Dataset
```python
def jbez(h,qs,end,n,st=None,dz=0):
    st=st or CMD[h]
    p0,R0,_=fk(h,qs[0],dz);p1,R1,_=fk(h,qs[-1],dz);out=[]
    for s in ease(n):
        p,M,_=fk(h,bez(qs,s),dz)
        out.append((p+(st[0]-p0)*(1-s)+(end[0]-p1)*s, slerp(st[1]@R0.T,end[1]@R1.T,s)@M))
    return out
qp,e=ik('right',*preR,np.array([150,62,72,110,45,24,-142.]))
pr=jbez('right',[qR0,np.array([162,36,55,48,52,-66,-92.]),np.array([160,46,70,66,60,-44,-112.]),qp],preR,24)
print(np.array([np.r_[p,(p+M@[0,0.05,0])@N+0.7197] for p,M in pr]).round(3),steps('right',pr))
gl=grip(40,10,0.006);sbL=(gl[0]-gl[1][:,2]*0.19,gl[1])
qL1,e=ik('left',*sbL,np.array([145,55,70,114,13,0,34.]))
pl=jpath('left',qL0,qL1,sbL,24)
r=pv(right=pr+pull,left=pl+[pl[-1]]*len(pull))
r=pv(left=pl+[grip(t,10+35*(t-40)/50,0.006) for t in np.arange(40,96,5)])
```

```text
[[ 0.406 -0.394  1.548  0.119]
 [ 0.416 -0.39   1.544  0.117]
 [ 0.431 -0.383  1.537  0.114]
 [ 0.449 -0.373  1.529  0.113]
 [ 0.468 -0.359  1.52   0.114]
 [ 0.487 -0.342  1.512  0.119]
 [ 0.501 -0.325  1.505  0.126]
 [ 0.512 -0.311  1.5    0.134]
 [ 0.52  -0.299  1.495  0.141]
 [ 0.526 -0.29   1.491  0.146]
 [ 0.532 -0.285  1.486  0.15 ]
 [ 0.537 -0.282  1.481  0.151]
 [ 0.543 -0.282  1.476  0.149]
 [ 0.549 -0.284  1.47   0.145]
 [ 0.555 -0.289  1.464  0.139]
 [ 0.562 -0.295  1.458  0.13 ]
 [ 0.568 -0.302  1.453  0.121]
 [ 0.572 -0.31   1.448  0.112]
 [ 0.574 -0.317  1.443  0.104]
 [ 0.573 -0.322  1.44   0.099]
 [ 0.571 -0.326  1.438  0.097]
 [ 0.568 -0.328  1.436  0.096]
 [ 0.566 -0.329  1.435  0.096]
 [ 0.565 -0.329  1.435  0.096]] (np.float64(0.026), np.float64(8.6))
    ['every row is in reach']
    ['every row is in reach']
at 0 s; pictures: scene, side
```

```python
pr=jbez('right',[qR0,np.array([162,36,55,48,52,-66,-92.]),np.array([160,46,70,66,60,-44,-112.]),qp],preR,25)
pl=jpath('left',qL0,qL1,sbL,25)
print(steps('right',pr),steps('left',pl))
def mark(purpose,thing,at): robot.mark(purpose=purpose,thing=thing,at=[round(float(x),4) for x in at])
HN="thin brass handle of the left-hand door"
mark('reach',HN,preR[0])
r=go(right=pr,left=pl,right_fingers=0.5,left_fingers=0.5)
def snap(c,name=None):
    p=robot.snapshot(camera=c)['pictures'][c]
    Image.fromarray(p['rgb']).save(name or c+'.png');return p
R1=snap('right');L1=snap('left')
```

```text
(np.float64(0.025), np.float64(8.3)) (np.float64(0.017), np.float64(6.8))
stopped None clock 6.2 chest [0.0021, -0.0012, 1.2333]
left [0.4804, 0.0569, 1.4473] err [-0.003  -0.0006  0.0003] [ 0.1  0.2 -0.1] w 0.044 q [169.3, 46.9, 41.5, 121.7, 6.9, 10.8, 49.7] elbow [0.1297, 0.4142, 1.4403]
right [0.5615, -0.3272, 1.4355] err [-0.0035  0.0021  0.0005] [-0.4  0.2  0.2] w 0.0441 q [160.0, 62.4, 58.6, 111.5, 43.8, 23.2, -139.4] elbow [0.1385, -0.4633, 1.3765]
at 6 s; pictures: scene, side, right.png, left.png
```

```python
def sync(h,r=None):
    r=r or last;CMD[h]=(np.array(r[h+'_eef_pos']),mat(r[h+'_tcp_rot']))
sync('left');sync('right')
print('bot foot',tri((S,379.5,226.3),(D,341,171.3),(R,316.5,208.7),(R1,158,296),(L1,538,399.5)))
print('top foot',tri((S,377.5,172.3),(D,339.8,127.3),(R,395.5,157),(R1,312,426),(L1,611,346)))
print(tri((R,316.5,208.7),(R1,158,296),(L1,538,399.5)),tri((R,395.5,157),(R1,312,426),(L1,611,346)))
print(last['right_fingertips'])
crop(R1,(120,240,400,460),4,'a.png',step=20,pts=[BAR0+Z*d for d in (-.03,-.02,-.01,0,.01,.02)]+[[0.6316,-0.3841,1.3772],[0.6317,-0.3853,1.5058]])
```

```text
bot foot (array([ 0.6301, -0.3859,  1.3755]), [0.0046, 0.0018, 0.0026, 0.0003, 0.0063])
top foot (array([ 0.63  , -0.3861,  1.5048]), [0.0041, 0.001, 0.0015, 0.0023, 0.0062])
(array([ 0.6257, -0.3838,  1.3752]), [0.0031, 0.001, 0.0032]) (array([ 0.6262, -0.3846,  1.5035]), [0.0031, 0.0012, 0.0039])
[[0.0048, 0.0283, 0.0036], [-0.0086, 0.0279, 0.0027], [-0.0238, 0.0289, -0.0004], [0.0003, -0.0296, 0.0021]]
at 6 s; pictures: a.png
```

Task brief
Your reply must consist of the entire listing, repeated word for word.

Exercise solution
```python
def jbez(h,qs,end,n,st=None,dz=0):
    st=st or CMD[h]
    p0,R0,_=fk(h,qs[0],dz);p1,R1,_=fk(h,qs[-1],dz);out=[]
    for s in ease(n):
        p,M,_=fk(h,bez(qs,s),dz)
        out.append((p+(st[0]-p0)*(1-s)+(end[0]-p1)*s, slerp(st[1]@R0.T,end[1]@R1.T,s)@M))
    return out
qp,e=ik('right',*preR,np.array([150,62,72,110,45,24,-142.]))
pr=jbez('right',[qR0,np.array([162,36,55,48,52,-66,-92.]),np.array([160,46,70,66,60,-44,-112.]),qp],preR,24)
print(np.array([np.r_[p,(p+M@[0,0.05,0])@N+0.7197] for p,M in pr]).round(3),steps('right',pr))
gl=grip(40,10,0.006);sbL=(gl[0]-gl[1][:,2]*0.19,gl[1])
qL1,e=ik('left',*sbL,np.array([145,55,70,114,13,0,34.]))
pl=jpath('left',qL0,qL1,sbL,24)
r=pv(right=pr+pull,left=pl+[pl[-1]]*len(pull))
r=pv(left=pl+[grip(t,10+35*(t-40)/50,0.006) for t in np.arange(40,96,5)])
```

```text
[[ 0.406 -0.394  1.548  0.119]
 [ 0.416 -0.39   1.544  0.117]
 [ 0.431 -0.383  1.537  0.114]
 [ 0.449 -0.373  1.529  0.113]
 [ 0.468 -0.359  1.52   0.114]
 [ 0.487 -0.342  1.512  0.119]
 [ 0.501 -0.325  1.505  0.126]
 [ 0.512 -0.311  1.5    0.134]
 [ 0.52  -0.299  1.495  0.141]
 [ 0.526 -0.29   1.491  0.146]
 [ 0.532 -0.285  1.486  0.15 ]
 [ 0.537 -0.282  1.481  0.151]
 [ 0.543 -0.282  1.476  0.149]
 [ 0.549 -0.284  1.47   0.145]
 [ 0.555 -0.289  1.464  0.139]
 [ 0.562 -0.295  1.458  0.13 ]
 [ 0.568 -0.302  1.453  0.121]
 [ 0.572 -0.31   1.448  0.112]
 [ 0.574 -0.317  1.443  0.104]
 [ 0.573 -0.322  1.44   0.099]
 [ 0.571 -0.326  1.438  0.097]
 [ 0.568 -0.328  1.436  0.096]
 [ 0.566 -0.329  1.435  0.096]
 [ 0.565 -0.329  1.435  0.096]] (np.float64(0.026), np.float64(8.6))
    ['every row is in reach']
    ['every row is in reach']
at 0 s; pictures: scene, side
```

```python
pr=jbez('right',[qR0,np.array([162,36,55,48,52,-66,-92.]),np.array([160,46,70,66,60,-44,-112.]),qp],preR,25)
pl=jpath('left',qL0,qL1,sbL,25)
print(steps('right',pr),steps('left',pl))
def mark(purpose,thing,at): robot.mark(purpose=purpose,thing=thing,at=[round(float(x),4) for x in at])
HN="thin brass handle of the left-hand door"
mark('reach',HN,preR[0])
r=go(right=pr,left=pl,right_fingers=0.5,left_fingers=0.5)
def snap(c,name=None):
    p=robot.snapshot(camera=c)['pictures'][c]
    Image.fromarray(p['rgb']).save(name or c+'.png');return p
R1=snap('right');L1=snap('left')
```

```text
(np.float64(0.025), np.float64(8.3)) (np.float64(0.017), np.float64(6.8))
stopped None clock 6.2 chest [0.0021, -0.0012, 1.2333]
left [0.4804, 0.0569, 1.4473] err [-0.003  -0.0006  0.0003] [ 0.1  0.2 -0.1] w 0.044 q [169.3, 46.9, 41.5, 121.7, 6.9, 10.8, 49.7] elbow [0.1297, 0.4142, 1.4403]
right [0.5615, -0.3272, 1.4355] err [-0.0035  0.0021  0.0005] [-0.4  0.2  0.2] w 0.0441 q [160.0, 62.4, 58.6, 111.5, 43.8, 23.2, -139.4] elbow [0.1385, -0.4633, 1.3765]
at 6 s; pictures: scene, side, right.png, left.png
```

```python
def sync(h,r=None):
    r=r or last;CMD[h]=(np.array(r[h+'_eef_pos']),mat(r[h+'_tcp_rot']))
sync('left');sync('right')
print('bot foot',tri((S,379.5,226.3),(D,341,171.3),(R,316.5,208.7),(R1,158,296),(L1,538,399.5)))
print('top foot',tri((S,377.5,172.3),(D,339.8,127.3),(R,395.5,157),(R1,312,426),(L1,611,346)))
print(tri((R,316.5,208.7),(R1,158,296),(L1,538,399.5)),tri((R,395.5,157),(R1,312,426),(L1,611,346)))
print(last['right_fingertips'])
crop(R1,(120,240,400,460),4,'a.png',step=20,pts=[BAR0+Z*d for d in (-.03,-.02,-.01,0,.01,.02)]+[[0.6316,-0.3841,1.3772],[0.6317,-0.3853,1.5058]])
```

```text
bot foot (array([ 0.6301, -0.3859,  1.3755]), [0.0046, 0.0018, 0.0026, 0.0003, 0.0063])
top foot (array([ 0.63  , -0.3861,  1.5048]), [0.0041, 0.001, 0.0015, 0.0023, 0.0062])
(array([ 0.6257, -0.3838,  1.3752]), [0.0031, 0.001, 0.0032]) (array([ 0.6262, -0.3846,  1.5035]), [0.0031, 0.0012, 0.0039])
[[0.0048, 0.0283, 0.0036], [-0.0086, 0.0279, 0.0027], [-0.0238, 0.0289, -0.0004], [0.0003, -0.0296, 0.0021]]
at 6 s; pictures: a.png
```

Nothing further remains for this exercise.